The problem had existed for nearly a century — and state and federal agencies had known for decades.

A year later, the housing complex is empty, and the EPA has cleaned dozens of yards in the surrounding Superfund site. But for many East Chicago residents, the struggles of living with lead contamination are just beginning to unfold.

Listen to the broadcast hour of this piece for reporter analysis and more.




CAUSE & EFFECT

The EPA measures lead in parts per million. Imagine a bathtub. One drop of ink in that tub represents about one part per million — one part ink for every million parts water.

The government's limit for lead in soil is 400 parts per million, or 400 drops of ink in our tub. For arsenic in soil, the limit is usually 26 parts per million.

The EPA found levels of lead and arsenic in East Chicago over 100 times the legal limit. The highest sample found was over 90,000 ppm — 90,000 drops of ink in a bathtub.

Maritza Lopez has lived in the contaminated area her entire life, several blocks outside the West Calumet Housing Complex. Over the years, she's battled breast cancer, diabetes, arthritis, fibromyalgia, anemia and more.

She remembers friends dying from brain and breast tumors when they were in grade school.

"We were kids — we were always playing in the dirt," she says, sitting in her living room near a dining room table covered with dozens of bottles of prescription medication. "We would go into the woods there. We had a fort."

In the past year, the EPA has covered some contaminated soil with mulch and put up signs telling residents not to play in or around the dirt.

For people like Lopez, though, the damage is done. Doctors recently found lead and arsenic in her blood and bones.

Prescription medications take over a dining room table in the East Chicago home where Martiza Lopez has lived her whole life.

The federal government has only regulated exposure to toxic substances like these for a matter of decades. Much remains unknown about how these chemicals affect long-term human health, especially for people exposed to combinations of them, from different sources and in different places.

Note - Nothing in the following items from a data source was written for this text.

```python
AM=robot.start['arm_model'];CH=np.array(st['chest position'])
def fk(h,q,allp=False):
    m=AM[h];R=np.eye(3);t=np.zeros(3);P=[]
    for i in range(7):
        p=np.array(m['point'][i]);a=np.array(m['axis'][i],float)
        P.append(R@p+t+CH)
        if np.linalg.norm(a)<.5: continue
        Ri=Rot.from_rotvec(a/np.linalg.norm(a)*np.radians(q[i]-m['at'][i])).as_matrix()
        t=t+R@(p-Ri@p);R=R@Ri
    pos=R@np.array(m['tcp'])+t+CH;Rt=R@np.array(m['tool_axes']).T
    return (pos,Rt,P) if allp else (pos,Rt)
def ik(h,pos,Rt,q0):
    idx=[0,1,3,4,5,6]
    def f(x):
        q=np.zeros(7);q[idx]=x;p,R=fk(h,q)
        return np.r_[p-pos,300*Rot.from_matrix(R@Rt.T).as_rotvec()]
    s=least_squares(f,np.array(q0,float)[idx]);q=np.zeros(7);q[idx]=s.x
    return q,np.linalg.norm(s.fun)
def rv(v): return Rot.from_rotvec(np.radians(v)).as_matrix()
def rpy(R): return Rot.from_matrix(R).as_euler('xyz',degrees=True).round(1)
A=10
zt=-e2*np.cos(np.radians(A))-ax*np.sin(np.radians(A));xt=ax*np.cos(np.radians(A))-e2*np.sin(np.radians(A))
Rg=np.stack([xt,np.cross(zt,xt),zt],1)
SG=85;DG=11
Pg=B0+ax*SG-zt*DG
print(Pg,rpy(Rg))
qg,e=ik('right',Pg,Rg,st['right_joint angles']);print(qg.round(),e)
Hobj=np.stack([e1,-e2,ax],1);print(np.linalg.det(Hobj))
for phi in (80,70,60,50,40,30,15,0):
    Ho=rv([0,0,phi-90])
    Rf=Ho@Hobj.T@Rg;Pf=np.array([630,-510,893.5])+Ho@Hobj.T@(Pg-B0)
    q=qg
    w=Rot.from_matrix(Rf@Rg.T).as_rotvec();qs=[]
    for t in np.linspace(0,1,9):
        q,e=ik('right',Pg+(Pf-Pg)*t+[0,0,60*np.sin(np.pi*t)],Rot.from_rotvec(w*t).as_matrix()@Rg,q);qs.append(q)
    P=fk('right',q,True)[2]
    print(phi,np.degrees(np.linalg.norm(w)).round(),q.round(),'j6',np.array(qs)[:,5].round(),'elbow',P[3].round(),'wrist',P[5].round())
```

But to Lopez, the answer is simple.

"This isn't coincidental," she says. "It is just common sense and logic."

Testing resources
Residents in East Chicago

Blood lead testing is available Monday-Friday, from 9-11:30 a.m. and 1-3 p.m. The East Chicago Health Department also has a hotline for residents, at 219-391-5323.

Indiana residents

The Indiana State Department of Health has resources for all Indiana residents, including a Census tract risk map. Local health departments conduct lead testing, including blood testing for children under age 7.

Scientists understand more about how each chemical individually affects people. Lead is known to harm young children — it hinders brain development and even causes hearing loss. In adults, it affects the body's nervous system in particular, causing memory loss and seizures.

Arsenic can lead to vertigo and digestion issues and can affect the liver.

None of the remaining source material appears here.